The takeaway in the context of an enterprise data lake is that its value will depend on the level of trust employees have in the data contained in the lake. Failing to control data accuracy and quality within the lake will create mistrust amongst employees, seed doubt about the competency of IT, and jeopardize the whole data value chain, which then negatively impacts overall company performance.
A cloud data warehouse to deliver trusted insights for the masses
Leading firms believe governed cloud data lakes represent an adequate solution to overcoming some of these more traditional data lake stumbling blocks. The following four-step approach helps modernize cloud data warehouse while providing better insight into the entire organization.
- Unite all data sources and reconcile them: Make sure the organization has the capacity to integrate a wide array of data sources, formats and sizes. Storing a wide variety of data in one place is the first step, but it’s not enough. Bridging data pipelines and reconciling them is another way to gain the capacity to manage insights. Verify the company has a cloud-enabled data management platform combining rich integration capabilities and cloud elasticity to process high data volumes at a reasonable price.

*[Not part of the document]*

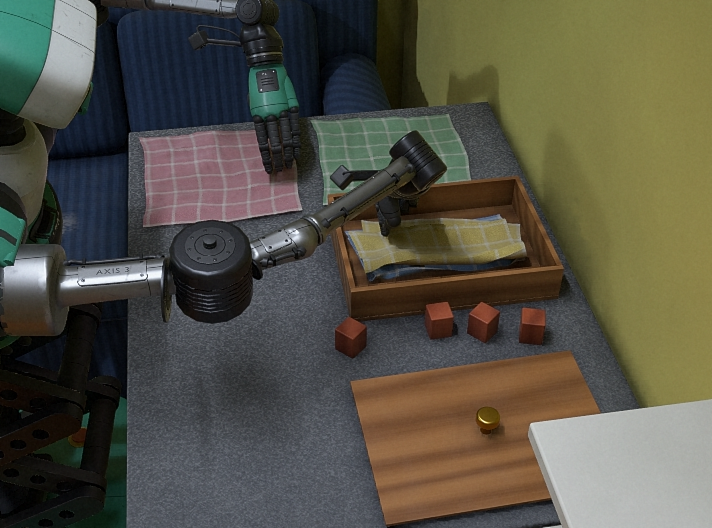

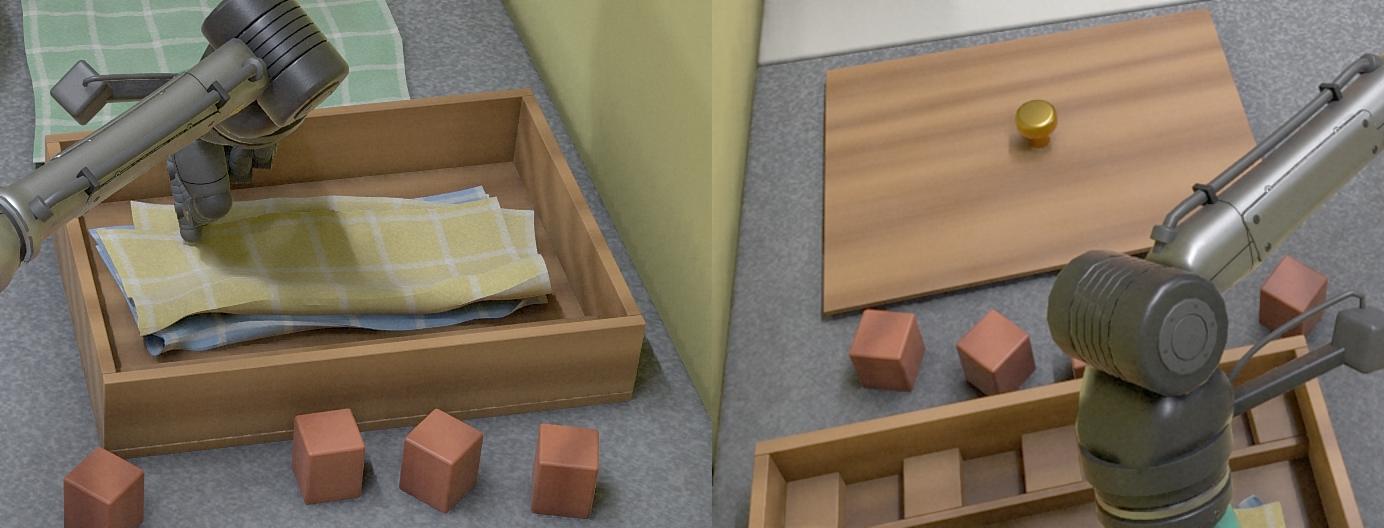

- Accelerate trusted insights to the masses: Efficiently manage data with cloud data integration solutions that help prepare, profile, cleanse, and mask data while monitoring data quality over time regardless of file format and size. When coupled with cloud data warehouse capabilities, data integration can enable companies to create trusted data for access, reporting, and analytics in a fraction of the time and cost of traditional data warehouses.

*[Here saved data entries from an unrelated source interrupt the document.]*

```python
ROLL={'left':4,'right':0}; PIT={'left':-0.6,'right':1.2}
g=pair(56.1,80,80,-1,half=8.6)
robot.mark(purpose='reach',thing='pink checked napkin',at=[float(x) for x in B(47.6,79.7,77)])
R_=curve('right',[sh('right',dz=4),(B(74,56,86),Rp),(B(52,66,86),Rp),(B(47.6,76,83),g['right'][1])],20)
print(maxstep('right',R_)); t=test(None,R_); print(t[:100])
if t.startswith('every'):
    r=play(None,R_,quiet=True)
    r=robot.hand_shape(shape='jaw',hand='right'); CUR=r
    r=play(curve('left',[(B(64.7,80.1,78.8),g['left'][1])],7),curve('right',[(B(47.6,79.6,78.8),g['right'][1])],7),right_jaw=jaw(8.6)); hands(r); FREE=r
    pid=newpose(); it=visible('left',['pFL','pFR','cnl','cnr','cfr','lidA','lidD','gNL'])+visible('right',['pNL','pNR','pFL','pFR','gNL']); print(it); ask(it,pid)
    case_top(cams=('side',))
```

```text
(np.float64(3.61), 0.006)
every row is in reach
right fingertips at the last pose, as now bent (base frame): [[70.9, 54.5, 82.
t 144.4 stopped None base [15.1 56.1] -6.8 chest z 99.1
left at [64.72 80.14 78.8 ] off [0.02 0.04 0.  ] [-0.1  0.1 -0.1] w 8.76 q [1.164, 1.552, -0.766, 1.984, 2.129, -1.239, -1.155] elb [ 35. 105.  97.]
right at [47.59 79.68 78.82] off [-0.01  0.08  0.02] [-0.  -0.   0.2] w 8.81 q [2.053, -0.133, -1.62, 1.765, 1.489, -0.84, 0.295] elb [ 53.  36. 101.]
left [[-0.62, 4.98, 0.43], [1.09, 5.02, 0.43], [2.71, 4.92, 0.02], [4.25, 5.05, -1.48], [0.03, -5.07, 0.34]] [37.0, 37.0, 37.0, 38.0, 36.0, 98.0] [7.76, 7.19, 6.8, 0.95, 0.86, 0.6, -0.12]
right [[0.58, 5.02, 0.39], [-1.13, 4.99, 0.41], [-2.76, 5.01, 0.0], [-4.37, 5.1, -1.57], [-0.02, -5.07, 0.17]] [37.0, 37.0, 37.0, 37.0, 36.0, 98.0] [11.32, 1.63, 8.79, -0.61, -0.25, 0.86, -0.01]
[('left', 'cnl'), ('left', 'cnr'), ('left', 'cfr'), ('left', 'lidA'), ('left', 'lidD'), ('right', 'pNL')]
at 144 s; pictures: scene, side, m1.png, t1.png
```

- Collaborative data governance to the rescue: The old schema of a data value chain where data is produced solely by IT in data warehouses and consumed by business users is no longer valid. Now everyone wants to create content, add context, enrich data, and share it with others. Take the example of the internet and a knowledge platform such as Wikipedia where everybody can contribute, moderate and create new entries in the encyclopedia. In the same way Wikipedia established collaborative governance, companies should instill a collaborative governance in their organization by delegating the appropriate role-based, authority or access rights to citizen data scientists, line-of-business experts, and data analysts.
- Democratize data access and encourage users to be part of the Data Value Chain: Without making people accountable for what they’re doing, analyzing, and operating, there is little chance that organizations will succeed in implementing the right data strategy across business lines. Thus, you need to build a continuous Data Value Chain where business users contribute, share, and enrich the data flow in combination with a cloud data warehouse multi-cluster architecture that will accelerate data usage by load balancing data processing across diverse audiences.
In summary, think of data as the next strategic asset. Right now, it’s more like a hidden treasure at the bottom of many companies. Once modernized, shared and processed, data will reveal its true value, delivering better and faster insights to help companies get ahead of the competition.